少し前まで所属していた松村優太は、経験としてそのように感じている。

ヴェルディは前節鹿島と対戦した。3試合勝利がないヴェルディだったが、序盤から自信を持った試合展開を見せた。最初に決定機となったのは30分、木村勇大が前線で起点になってボールを握ると、スルーパスが木村のもとに。切り返しからシュートに持ち込むもGKにセーブされる。さらに、前半アディショナルタイムの47分には、齋藤功佑のクロスを山見がワントラップから強烈なシュートを放つが、無情にもこれはクロスバーに直撃。後半に入っても51分にはカウンターから山見がカットインしてシュートを放つなど、ゴールは近づいているように見えた。それでもヴェルディのJ1通算800ゴールに王手をかけてからゴールが奪えない状態が続いている。今節もそうなのか。そんな不安を打ち破ったのは63分だった。3バックの右に入った綱島悠斗が力強いドリブルでボールを前に持ち運びスルーパス。これを受けた山見がゴールに叩き込んでついにメモリアルゴールを達成。75分には相手のクリアボールに対して体を張ってマイボールにした齋藤がシュート。こぼれを山見が押し込んで2点目。“ケチャドバ”とも言える山見の2ゴール目で優位に立つと、不運な形でPKから失点するも逃げ切って4試合ぶりの勝利。3位の鹿島に対して大きな1勝を挙げた。
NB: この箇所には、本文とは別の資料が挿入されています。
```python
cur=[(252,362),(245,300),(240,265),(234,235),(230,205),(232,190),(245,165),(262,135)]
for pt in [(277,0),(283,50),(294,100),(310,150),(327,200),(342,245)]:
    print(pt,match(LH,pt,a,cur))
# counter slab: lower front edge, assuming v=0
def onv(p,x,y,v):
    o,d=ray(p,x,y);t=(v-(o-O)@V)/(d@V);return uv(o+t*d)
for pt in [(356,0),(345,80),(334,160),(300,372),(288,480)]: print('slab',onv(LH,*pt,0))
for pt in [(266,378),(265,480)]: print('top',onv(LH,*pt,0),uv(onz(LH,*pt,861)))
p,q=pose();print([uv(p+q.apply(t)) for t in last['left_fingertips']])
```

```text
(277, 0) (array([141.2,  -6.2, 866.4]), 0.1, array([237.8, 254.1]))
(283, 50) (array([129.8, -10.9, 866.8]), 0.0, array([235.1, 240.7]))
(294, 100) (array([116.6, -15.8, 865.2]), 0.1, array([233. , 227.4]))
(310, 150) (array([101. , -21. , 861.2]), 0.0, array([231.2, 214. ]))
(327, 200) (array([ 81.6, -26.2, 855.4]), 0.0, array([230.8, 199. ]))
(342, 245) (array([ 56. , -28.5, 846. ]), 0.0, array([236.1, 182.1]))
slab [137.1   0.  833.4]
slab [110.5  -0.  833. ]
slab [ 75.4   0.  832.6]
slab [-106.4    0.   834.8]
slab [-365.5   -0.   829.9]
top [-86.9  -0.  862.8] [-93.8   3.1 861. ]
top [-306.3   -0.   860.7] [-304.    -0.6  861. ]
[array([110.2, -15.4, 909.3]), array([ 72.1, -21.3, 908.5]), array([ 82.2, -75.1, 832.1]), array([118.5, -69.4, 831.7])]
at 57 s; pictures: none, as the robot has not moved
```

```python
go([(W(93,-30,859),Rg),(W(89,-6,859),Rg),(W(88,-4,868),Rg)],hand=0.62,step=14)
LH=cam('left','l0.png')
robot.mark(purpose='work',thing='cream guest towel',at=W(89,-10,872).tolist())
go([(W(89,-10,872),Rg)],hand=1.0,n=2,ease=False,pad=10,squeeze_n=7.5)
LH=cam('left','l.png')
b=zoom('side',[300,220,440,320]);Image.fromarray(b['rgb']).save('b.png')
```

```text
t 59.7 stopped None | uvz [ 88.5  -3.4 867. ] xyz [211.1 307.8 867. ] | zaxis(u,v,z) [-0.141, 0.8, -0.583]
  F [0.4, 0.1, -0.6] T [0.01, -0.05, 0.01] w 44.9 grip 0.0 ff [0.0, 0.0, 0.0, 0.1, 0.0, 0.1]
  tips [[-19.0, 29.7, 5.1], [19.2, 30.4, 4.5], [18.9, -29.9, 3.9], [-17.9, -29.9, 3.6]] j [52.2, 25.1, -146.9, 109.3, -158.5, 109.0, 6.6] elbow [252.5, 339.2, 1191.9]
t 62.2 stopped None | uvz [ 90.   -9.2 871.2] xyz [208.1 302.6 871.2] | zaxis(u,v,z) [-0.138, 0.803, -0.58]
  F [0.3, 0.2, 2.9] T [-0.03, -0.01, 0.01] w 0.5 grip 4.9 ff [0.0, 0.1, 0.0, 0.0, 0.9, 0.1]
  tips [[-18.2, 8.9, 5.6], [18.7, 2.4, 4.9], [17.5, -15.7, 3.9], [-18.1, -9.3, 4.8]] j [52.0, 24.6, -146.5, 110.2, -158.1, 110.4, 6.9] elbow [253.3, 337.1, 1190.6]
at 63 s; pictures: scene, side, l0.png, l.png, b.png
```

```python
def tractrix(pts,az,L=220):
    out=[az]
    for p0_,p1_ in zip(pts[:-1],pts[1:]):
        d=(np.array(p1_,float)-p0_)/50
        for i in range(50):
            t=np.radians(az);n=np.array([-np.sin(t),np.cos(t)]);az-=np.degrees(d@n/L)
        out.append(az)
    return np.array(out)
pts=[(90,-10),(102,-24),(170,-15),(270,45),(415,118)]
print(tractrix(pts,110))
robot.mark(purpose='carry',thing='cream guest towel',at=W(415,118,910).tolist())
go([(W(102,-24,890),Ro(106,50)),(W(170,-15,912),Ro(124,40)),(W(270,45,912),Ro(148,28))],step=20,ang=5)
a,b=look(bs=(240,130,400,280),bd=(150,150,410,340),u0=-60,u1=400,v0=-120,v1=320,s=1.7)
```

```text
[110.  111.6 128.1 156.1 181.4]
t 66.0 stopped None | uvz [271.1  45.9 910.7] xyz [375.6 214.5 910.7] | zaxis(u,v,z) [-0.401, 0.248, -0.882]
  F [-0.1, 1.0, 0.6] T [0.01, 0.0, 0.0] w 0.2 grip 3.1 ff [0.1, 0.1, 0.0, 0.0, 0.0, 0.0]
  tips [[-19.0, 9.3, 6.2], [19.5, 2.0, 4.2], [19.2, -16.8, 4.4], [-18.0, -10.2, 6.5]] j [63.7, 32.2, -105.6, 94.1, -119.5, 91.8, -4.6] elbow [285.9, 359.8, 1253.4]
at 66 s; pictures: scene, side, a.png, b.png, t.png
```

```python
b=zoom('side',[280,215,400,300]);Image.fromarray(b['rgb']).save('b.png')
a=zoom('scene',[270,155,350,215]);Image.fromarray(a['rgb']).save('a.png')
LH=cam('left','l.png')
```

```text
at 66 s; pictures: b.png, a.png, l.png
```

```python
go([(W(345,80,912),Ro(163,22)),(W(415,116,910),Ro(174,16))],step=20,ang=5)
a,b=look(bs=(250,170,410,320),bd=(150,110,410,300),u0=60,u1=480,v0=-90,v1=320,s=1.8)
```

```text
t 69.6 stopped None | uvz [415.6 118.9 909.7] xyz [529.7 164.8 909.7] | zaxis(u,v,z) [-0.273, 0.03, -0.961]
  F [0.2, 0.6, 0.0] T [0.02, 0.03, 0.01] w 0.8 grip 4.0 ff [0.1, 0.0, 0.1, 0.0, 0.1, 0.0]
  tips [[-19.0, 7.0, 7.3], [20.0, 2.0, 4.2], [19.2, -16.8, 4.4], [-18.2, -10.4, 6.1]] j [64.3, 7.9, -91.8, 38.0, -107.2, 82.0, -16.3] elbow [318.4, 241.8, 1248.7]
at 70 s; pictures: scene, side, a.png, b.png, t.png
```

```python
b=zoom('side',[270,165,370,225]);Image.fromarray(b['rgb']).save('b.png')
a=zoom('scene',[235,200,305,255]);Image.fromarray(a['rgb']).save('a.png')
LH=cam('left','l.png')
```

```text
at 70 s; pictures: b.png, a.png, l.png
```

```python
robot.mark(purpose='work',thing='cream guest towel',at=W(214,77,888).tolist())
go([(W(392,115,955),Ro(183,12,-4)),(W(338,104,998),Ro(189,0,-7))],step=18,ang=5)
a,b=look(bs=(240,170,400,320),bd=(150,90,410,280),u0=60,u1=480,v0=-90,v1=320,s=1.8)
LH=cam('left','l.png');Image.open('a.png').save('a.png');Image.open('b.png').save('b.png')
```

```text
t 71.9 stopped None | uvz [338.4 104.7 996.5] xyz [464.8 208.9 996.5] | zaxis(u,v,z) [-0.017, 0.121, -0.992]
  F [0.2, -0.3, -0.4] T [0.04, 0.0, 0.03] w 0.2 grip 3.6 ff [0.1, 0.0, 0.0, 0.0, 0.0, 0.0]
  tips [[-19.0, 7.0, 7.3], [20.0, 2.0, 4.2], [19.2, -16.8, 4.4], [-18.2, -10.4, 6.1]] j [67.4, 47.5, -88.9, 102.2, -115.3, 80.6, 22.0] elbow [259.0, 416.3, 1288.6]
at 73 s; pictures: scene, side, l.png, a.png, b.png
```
この試合、鹿島から期限付き移籍で加入している3選手は契約の関係で出場できなかった。そのうちの一人、松村は自らが出場していない試合での勝利に、「自分自身、刺激になりましたし、これでより競争も激しくなります。負けていられない」と言う。出場した選手たちはより自信を高め、こうして出場できなかった選手も高いモチベーションを維持している。それが冒頭に書いたような鹿島に勝った勢いにプラスされそうだ。

対する柏は、前節アウェイで広島と対戦している。序盤、柏は細谷真大が前線でフィジカルの強さを生かして決定機を作るも、ゴールを奪うことができない。すると31分には満田誠の落としに松本泰志がGKの頭上を抜くループで狙われるが、片山瑛一が間一髪のクリア。ここは何とか耐えたものの、38分に3バックの右を務める中野就斗にボックス内から決められて先制を許す。さらに65分には松本のクロスからオウンゴールとなってリードを広げられてしまった。その後も前掛かりの柏はカウンターから決定的なピンチを迎え、83分には古賀太陽が一発退場。厳しい状況に追い込まれた柏は、このまま無得点で試合を終えた。

それでも細谷はFIFAワールドカップ26アジア最終予選 中国代表戦、バーレーン代表戦に向けた日本代表に選出されるなど調子は上がっている。さらに攻撃陣は垣田裕暉が加入するなど、層は厚くなっていると言えるだろう。もちろん前回対戦でゴールを決められた190cmの木下康介もいる。その前線の選手たちを操るマテウス サヴィオも存在感は変わらず大きい。総得点はリーグで下から2番目の32得点と苦しむも、タレント揃いの攻撃陣は脅威だ。前回対戦は土壇場で追いつかれて勝利を逃した。そうならないように、鹿島戦のように1点のリードで満足しない姿勢が必要になるだろう。

また今節を迎えるにあたり、台風10号が日本列島を横断している。試合にどのような影響があるか、それを予測することは難しい。それでも林尚輝が、「開催の可否に関して自分たちで決めることではないので、試合に向けてしっかりと準備をしている。悪天候になることを予想した中で戦う必要がある」と想定をしている。どのチームにもヴェルディの勢いを止めることはできない。まして台風にも止められない。大きく順位を上げる可能性のある大事な試合に勝って、一気に上昇気流に乗りたい。